Agora, o colombiano comum pensa que os comandantes da guerrilha
colombiana guerreiam pelo dinheiro, no entanto, quando você os
conhece, percebe que tomaram as armas como último recurso, pelo bem
da sociedade colombiana. Alguns não estão de acordo com isto, mas
eles estão convencidos disto, conscientemente, e estão dispostos a
dar a vida para que a classe dirigente do país se retire, que os
membros do Exército,
que defendem este sistema, morram. Há, aí, uma ética guerrilheira
muito forte e com toda a tranquilidade dizem que não se importam que
sejam mortos, para que o inimigo morra. O que as negociações em
Havana
demonstram para estes homens é que para fazer mudanças não
precisamos nos matar.
Você acredita que eles não
são narcotraficantes?
Eles têm utilizado a droga para
financiar a guerra e é evidente que isso os prejudicou, mas eles não
existem para o negócio do narcotráfico. Ninguém aceita condições
de guerra tão terríveis por uma razão simples. Um narcotraficante
não está disposto a morrer por seus ideais, ao passo que estes
jovens não têm problema em morrer, desde que prevaleça a sua
causa.
Entretanto, existem
informações que dizem que eles possuem grandes fortunas no
exterior...
Não conheço a veracidade destas
informações. Que tenham dinheiro fora é possível, parte da
barbárie da guerra são os recursos econômicos que comprometem.

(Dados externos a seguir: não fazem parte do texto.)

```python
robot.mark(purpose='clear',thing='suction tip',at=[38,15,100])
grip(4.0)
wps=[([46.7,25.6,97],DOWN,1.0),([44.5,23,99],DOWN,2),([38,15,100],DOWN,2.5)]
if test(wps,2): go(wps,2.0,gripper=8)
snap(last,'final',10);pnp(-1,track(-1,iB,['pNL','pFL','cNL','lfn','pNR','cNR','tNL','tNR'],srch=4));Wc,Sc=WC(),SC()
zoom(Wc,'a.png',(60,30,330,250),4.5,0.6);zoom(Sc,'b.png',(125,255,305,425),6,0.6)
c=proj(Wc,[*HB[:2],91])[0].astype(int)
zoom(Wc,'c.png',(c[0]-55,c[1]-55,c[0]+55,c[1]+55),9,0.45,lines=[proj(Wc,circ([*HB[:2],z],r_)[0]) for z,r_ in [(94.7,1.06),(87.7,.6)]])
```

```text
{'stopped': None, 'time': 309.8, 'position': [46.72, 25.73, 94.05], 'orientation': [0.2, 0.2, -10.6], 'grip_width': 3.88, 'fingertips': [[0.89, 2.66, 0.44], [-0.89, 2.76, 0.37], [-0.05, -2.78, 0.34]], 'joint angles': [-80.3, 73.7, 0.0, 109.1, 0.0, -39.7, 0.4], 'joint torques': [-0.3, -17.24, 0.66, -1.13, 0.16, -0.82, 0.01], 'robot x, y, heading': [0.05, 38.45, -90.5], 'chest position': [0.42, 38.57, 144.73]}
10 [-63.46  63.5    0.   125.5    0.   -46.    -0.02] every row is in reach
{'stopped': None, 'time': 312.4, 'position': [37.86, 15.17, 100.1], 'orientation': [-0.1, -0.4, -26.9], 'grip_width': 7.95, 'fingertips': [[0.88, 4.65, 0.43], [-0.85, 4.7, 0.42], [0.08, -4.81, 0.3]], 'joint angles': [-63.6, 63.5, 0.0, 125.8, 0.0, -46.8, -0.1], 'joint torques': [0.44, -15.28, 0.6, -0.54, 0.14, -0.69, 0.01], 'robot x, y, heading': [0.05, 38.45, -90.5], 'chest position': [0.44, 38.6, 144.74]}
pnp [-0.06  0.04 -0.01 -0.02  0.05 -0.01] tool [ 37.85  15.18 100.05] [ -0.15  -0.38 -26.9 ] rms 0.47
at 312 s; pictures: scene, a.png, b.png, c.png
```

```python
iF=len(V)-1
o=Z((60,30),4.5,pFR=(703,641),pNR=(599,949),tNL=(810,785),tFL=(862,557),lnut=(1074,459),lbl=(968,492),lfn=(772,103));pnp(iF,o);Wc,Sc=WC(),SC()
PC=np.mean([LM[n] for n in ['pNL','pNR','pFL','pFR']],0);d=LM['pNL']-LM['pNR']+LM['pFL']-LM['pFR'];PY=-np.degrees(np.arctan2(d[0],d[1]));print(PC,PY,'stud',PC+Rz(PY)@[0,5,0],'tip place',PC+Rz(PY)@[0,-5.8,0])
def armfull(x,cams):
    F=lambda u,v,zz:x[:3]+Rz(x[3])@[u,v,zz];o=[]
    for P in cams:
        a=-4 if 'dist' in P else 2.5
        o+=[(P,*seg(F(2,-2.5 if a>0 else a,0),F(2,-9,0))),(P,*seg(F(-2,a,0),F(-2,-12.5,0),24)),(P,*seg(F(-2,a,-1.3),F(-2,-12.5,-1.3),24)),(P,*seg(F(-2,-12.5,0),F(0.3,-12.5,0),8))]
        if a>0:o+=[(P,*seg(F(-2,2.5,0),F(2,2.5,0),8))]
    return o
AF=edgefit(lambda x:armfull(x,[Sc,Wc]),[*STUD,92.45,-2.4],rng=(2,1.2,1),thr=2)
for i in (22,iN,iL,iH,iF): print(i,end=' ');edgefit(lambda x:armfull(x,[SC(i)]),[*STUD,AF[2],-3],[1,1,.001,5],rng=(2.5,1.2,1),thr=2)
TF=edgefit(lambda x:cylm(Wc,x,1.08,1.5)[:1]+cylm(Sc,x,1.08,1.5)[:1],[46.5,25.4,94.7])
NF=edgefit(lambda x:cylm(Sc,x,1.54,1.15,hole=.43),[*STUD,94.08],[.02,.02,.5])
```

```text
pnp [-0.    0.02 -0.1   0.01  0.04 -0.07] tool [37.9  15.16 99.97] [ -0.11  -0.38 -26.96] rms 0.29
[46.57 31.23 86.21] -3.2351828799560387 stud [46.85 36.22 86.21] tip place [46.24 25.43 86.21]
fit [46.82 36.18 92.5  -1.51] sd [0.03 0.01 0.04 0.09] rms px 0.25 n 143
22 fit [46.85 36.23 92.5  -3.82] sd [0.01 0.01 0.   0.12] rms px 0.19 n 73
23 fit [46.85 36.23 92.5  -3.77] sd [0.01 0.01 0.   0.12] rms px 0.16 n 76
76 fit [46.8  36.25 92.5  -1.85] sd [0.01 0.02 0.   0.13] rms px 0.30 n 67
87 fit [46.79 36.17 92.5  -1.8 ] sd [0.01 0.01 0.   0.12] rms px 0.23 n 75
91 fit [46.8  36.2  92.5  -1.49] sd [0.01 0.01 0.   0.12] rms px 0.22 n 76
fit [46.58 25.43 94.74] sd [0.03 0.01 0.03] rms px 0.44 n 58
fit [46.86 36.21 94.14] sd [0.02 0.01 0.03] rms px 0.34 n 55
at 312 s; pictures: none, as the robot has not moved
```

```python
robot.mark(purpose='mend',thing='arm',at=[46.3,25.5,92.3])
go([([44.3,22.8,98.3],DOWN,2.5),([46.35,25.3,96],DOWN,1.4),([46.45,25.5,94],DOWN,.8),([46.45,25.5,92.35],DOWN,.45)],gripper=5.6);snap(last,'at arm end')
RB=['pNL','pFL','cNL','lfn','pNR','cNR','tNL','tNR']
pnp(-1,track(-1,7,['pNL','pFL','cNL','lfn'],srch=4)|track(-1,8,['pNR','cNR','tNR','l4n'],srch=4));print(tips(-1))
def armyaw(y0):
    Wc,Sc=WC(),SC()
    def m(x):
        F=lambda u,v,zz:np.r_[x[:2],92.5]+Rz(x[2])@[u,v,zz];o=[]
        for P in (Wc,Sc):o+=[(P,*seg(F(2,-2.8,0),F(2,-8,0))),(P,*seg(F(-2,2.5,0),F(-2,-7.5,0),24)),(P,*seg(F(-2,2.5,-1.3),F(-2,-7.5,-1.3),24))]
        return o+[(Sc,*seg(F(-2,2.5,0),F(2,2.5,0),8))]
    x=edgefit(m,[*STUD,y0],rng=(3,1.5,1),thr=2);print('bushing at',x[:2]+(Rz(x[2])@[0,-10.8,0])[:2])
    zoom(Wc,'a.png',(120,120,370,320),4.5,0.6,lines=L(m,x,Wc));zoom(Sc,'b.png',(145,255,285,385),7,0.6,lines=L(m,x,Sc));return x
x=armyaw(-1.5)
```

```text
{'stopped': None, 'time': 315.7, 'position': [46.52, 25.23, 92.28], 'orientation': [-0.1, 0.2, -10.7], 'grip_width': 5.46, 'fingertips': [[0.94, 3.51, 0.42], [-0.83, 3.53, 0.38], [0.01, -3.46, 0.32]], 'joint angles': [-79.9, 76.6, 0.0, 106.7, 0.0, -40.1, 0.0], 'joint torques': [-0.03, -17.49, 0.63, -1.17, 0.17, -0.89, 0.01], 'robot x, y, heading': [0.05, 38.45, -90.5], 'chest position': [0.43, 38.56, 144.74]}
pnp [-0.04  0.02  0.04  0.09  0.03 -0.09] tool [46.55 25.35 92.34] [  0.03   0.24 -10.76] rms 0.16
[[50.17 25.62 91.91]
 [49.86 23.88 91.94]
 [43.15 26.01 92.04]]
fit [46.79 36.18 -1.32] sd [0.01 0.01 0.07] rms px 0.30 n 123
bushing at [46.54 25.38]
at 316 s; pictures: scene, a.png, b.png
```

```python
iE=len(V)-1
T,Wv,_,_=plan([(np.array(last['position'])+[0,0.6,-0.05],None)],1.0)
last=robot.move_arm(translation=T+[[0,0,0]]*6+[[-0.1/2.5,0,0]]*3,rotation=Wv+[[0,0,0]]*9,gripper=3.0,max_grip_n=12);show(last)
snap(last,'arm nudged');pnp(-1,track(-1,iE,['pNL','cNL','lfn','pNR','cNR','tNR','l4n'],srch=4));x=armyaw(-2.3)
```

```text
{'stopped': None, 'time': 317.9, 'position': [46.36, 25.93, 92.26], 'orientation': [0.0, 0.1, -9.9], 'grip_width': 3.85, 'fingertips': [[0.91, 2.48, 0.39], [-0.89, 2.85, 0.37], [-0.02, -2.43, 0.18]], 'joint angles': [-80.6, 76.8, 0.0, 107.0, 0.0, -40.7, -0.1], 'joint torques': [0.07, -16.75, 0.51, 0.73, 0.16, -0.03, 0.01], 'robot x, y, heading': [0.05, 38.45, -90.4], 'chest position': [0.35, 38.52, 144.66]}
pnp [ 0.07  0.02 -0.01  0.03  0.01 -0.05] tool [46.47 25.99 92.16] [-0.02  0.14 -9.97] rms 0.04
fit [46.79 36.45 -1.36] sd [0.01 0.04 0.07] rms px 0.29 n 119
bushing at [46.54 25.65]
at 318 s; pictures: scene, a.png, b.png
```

Recursos que poderiam ser dedicados ao ser humano.
Mas, fortunas pessoais...
Isto, sim, não me consta e não me
atrevo a dizer nada. O que me consta é que, queiramos ou não,
muitas dessas pessoas tomaram as armas por razões de consciência.
Você acredita que eles
deveriam participar na política, uma vez que se firme a paz?
Acredito que todos os que estiveram
na guerra causaram danos que precisam ressarcir e devemos recorrer à
imaginação para cobrir estes custos. Não passarão toda a vida na
prisão. Caso exijam-lhes o cárcere, a paz seria impossível na
Colômbia.
Contudo, é necessário encontrar caminhos para a justiça
transicional, observando todos os lados: guerrilha, paramilitares e
Exército.
Ao se explicar ao jovem que está na montanha que causou danos ao
país, e que a justiça deve ser feita, pode-se dizer a ele que
quando a guerra terminar ele pode ser camponês, tornar-se promotor
do desenvolvimento, protetor das zonas úmidas, treinar para
aproveitar sua liderança sobre o povo e servi-lo.
No entanto, isso serve para
os níveis médios e baixos. E para as altas esferas?
Não podemos proceder com eles com a
justiça penal colombiana. Não podemos. Se para Mandela
tivessem aplicado a justiça penal do seu país, teria morrido na
prisão, porque Mandela
fez terrorismo. E o mesmo ocorre em qualquer um dos processos no
mundo.
Você acredita que algum
daqueles que estão em Havana é um Mandela?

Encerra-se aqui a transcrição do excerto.